The Rökstenen runestone in Sweden features the longest runic inscription in the world, with over 700 runes. Most of the inscription describes the death of the sixth-century ruler Theodoric the Great, but it was most likely written by the Viking chieftain Varinn or Yarin, in honor of his son Vamoth, three centuries later.


Recently, a number of Swedish researchers, historians, and archaeologists say that the story transcribed on the eight-foot-tall, five-ton stone puts the tale of Theodoric's deeds into a wider, more spiritual context. They suggest that the inscription describes not his honors in battle but instead refers to a symbolic “conflict between light and dark, warmth and cold, life and death.”

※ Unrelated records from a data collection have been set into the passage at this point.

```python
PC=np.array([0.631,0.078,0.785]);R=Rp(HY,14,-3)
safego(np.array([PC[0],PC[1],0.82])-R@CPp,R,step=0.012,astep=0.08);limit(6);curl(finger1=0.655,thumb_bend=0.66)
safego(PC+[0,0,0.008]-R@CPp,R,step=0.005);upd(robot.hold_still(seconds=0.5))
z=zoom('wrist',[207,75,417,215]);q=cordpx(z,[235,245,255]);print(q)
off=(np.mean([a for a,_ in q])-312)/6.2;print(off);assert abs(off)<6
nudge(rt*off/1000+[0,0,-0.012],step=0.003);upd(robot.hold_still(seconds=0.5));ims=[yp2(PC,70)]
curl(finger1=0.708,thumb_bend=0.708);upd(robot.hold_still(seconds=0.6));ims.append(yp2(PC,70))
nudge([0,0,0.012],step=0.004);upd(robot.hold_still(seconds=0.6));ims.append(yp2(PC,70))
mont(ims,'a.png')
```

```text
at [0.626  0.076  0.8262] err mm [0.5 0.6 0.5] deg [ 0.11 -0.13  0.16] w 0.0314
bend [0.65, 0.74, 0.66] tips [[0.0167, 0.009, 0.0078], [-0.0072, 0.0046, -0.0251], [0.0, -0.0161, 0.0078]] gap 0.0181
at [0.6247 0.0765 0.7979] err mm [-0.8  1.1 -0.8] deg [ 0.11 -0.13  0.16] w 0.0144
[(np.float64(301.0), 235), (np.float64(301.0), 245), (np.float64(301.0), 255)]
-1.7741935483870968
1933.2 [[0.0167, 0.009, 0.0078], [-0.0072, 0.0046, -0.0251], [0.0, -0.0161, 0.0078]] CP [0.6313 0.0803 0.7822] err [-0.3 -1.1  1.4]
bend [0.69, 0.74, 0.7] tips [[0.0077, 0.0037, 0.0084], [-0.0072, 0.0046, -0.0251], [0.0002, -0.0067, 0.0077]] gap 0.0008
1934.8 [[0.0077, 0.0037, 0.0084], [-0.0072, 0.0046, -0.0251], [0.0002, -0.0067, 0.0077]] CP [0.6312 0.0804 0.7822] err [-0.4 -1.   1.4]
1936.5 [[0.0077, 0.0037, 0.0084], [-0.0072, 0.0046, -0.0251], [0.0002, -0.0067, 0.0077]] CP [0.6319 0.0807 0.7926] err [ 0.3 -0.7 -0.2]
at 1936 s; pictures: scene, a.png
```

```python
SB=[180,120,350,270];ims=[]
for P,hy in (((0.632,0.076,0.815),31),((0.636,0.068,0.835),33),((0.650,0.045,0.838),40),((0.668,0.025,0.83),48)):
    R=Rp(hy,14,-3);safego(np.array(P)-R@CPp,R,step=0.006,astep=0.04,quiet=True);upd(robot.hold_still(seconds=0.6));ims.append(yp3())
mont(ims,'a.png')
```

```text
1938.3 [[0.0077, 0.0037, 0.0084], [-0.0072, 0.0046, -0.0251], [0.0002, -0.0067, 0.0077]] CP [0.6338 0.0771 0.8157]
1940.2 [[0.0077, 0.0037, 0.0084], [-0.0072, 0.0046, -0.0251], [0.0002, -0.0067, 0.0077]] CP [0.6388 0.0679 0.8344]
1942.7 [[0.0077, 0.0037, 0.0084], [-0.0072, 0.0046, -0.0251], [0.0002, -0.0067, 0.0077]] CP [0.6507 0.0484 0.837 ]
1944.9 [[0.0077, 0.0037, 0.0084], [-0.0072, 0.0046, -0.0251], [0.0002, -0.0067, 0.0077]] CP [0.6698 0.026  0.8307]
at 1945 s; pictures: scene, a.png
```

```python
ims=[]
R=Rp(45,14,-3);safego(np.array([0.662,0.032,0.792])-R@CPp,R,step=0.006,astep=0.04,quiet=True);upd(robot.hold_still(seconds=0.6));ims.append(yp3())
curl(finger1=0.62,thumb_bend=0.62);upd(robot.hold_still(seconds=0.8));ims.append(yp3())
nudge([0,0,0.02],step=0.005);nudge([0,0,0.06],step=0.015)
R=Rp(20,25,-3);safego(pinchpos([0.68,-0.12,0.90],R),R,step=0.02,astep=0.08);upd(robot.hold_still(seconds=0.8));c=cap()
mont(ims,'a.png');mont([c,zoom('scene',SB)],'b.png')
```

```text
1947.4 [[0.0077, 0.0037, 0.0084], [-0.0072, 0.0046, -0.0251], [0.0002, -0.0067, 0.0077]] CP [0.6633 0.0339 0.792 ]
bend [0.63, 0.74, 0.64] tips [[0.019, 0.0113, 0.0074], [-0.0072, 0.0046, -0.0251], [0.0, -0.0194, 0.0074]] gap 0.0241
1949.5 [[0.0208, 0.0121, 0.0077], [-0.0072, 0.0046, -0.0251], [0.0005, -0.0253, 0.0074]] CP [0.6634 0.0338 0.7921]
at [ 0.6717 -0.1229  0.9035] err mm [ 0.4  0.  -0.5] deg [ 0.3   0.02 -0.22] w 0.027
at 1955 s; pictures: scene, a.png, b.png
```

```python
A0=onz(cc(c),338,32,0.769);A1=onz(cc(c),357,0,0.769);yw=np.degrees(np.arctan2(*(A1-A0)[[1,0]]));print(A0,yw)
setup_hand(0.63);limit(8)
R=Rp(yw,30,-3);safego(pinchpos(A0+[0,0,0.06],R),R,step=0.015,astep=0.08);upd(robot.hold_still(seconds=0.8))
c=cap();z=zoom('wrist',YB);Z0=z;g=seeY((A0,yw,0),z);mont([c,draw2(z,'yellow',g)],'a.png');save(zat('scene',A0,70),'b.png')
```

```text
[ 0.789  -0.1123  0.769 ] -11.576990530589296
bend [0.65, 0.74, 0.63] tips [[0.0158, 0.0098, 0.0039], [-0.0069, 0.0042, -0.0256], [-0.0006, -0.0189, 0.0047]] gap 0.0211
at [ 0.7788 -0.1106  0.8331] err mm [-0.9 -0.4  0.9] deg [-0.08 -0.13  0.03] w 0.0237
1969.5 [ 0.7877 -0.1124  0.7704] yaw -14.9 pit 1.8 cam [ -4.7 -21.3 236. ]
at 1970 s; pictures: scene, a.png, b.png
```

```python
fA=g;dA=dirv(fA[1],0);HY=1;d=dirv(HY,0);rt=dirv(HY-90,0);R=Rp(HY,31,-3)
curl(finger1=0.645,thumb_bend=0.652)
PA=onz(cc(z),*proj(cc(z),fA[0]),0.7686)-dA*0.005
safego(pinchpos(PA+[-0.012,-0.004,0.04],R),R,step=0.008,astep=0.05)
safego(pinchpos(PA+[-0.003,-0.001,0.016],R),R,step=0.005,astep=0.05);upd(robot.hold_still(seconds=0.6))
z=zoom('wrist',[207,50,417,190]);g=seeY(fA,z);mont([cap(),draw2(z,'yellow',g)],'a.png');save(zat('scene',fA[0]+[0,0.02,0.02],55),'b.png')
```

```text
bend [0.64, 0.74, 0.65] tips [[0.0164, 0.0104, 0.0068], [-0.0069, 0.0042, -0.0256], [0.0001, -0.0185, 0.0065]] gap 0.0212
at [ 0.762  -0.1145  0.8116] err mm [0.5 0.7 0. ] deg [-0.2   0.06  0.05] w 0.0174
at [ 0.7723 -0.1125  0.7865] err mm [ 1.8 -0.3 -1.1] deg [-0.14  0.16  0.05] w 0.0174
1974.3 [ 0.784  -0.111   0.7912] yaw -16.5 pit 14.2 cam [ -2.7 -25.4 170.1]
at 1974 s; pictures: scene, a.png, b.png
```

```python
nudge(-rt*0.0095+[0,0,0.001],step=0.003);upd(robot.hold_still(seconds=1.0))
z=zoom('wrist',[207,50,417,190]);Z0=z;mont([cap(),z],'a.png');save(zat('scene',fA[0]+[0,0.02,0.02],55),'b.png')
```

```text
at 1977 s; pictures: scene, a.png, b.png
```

For instance, an inscription that describes the “death of the sun” researchers now believe refers to a period when a solar eclipse, a cooling trend, and colorful skies brought back memories of a terrible time centuries earlier when a series of volcanic eruptions caused regional temperatures to plummet. When crops failed after a number of very cold summers, half the local population starved before the climate returned to normal.


Researchers say that the inscription suggests that the runestone's author, after witnessing the eclipse and other atmospheric anomalies, was worried they would once again be a series of cold summers as they had experienced centuries earlier. But this time he was concerned that they were heading into a Fimbulwinter, a "great winter” that, according to Norse legend, would last three years, cause widespread wars, and presaged Ragnarök, the Viking version of the end of the world.


For many years, the Rökstenen was hidden within the walls of a 12-century church. It was rediscovered in 1843 when the church was renovated and was placed on display in 1862 in the churchyard, where it remains to this day.

 

To see the Rökstenen, visit the Rök church in the town of Rök, located 140 miles from Stockholm, is Östergötland.